Велено было разбиться на десятки и сотни. Перед самым выступлением в поход вновь появился Умнейший, о чем-то шептался с Линдором, в чем-то сердито убеждал его, судя по непривычной для Умнейшего бурной жестикуляции. Не добившись толку – плюнул и отошел, оставив Линдора недовольным. Вежливое приглашение последовать за охотниками он отклонил наотрез.
Неожиданно для себя Леон оказался начальствующим над десятком стрелков из другой деревни. Из семи охотников, уцелевших после вчерашней вылазки, пятеро получили в команду десятки, а многоопытный Алоэй – даже комбинированную сотню шептунов и стрелков. (Седьмой охотник, оказавшийся поблизости от пути огненного клубка, получил ожоги и отлеживался дома с повязками на боках.)
Шла сила. Даже лесные бабочки смолкали, услышав шум столь внушительного отряда. От топота ног с деревьев сыпались листья.
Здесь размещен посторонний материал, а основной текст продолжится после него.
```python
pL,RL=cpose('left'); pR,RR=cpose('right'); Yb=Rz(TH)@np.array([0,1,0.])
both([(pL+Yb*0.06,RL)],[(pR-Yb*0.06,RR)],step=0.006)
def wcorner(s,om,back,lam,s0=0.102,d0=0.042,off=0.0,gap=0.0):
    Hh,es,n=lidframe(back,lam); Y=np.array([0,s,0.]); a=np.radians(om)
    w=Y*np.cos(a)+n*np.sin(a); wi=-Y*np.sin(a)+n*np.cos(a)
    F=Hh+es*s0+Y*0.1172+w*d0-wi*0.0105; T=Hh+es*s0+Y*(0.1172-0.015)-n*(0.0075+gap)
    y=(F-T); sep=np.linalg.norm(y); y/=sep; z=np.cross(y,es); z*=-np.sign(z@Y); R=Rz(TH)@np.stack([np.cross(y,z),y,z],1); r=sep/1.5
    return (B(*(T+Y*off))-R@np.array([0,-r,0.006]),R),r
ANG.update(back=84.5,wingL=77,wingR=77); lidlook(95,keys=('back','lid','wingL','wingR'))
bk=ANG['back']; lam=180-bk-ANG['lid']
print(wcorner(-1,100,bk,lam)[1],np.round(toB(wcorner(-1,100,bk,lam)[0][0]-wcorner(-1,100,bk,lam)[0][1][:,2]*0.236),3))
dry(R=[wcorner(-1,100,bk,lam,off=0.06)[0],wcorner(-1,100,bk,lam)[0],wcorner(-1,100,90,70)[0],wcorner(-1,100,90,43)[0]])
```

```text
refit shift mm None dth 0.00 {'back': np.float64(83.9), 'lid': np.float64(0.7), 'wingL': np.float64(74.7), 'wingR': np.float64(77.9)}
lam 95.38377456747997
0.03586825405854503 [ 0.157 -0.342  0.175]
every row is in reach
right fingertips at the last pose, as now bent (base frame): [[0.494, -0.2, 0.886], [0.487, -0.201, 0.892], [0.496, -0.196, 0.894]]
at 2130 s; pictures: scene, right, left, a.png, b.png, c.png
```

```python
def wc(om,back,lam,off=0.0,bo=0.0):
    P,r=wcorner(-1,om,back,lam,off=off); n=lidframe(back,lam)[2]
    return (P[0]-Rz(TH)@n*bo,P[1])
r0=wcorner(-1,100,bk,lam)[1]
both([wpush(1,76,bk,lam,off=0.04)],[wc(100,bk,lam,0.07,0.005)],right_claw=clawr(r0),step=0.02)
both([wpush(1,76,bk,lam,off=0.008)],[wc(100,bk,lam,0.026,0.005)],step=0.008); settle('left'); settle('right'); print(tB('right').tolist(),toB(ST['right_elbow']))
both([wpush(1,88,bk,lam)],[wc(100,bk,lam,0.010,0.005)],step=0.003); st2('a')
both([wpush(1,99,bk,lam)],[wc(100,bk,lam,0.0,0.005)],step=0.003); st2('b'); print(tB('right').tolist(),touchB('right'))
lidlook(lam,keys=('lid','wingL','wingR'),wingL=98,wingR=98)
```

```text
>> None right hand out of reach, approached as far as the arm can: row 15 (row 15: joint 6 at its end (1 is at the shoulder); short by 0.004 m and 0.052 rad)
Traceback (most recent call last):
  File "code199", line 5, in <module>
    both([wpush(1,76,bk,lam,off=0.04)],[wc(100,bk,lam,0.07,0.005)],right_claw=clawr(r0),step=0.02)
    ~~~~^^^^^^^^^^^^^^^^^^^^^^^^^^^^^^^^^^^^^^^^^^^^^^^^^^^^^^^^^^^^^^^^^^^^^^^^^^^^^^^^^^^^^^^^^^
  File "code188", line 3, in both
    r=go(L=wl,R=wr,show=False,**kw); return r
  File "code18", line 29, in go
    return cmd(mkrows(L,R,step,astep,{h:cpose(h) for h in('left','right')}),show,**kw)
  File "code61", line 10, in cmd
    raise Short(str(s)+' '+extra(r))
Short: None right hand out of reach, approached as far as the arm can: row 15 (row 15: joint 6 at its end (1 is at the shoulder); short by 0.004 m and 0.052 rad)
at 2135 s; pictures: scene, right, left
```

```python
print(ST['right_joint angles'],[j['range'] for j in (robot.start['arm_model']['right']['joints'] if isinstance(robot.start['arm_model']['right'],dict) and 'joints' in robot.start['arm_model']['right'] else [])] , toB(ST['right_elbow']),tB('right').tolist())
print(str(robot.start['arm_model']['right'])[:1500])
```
Драконов повели по удобной тропе в обход Трескучего леса. Встретились на Мшистом Тягуне – Линдор распорядился стрелкам устроить привал и лишний раз проверить оружие, а шептунам – прочесать окрестности и привести еще нескольких драконов. Ждать пришлось недолго: одного за другим привели пятерых – наскоро зашептанных, огрызающихся, – и Линдор сказал, что этого хватит.
Выслали разведчиков. Железный Зверь никуда не уполз, только отвалы вокруг безобразных ям посреди пустоши стали выше, и у Зверя прибавилось детенышей. Теперь их насчитывалось не меньше десятка, а может быть, и больше – вывороченные горы земли и глины мешали разглядеть все получше.
Леон дрожал от нетерпения. Пришлось долго ждать, пока отряды охватят пустошь кольцом, да так, чтобы и ветка зря не колыхнулась, а перед этим еще дольше убеждать охотников в том, что это необходимо: вывалившуюся из леса плотную толпу Зверь испепелил бы в одно мгновение. Пусть-ка попробует отбиться от нападения с всех сторон разом! Не выйдет.
Ждать, ждать… Шептуны, расставленные по окружности пустоши, подадут сигнал. Лежа за деревом и временами раздраженно шипя, если кто-то из его десятка, не утерпев, высовывал любопытную голову, Леон поглядывал вбок, на выжженную дыханием Зверя просеку. Здесь огонь порезвился и погас в сырых зарослях, а дыхни так Зверь в Трескучем лесу, тот, без сомнения, выгорел бы дотла…
Кто-то погибнет. Вспоминая, как умерли Эет и Идмон, Леон стискивал зубы. Стыдно: вчера он бежал, как все, бросив тела товарищей, мчался в нестерпимом ужасе, оглядываясь на настигающий огненный клубок, петлял, как пугливая травяная мышь, выгнанная на открытое место… Линдор тоже бежал, это верно, но он по крайней мере остановился первым… Один Умнейший, которого поначалу тоже сочли погибшим, как оказалось, пересидел опасность, укрывшись в подлеске. А Парис, даром что не молоденький, так и не остановился до самой деревни…
Стыдно.
В последний раз. Больше этого не будет. Будет победа, будут и песни, сложенные в честь победителей, потому что одоление Железного Зверя – не простое убийство, что бы ни заявляла во всеуслышанье Хранительница. Это работа для мужчин, настоящая работа. Нужная. Хватит женщинам твердить, что они ублажают дармоедов.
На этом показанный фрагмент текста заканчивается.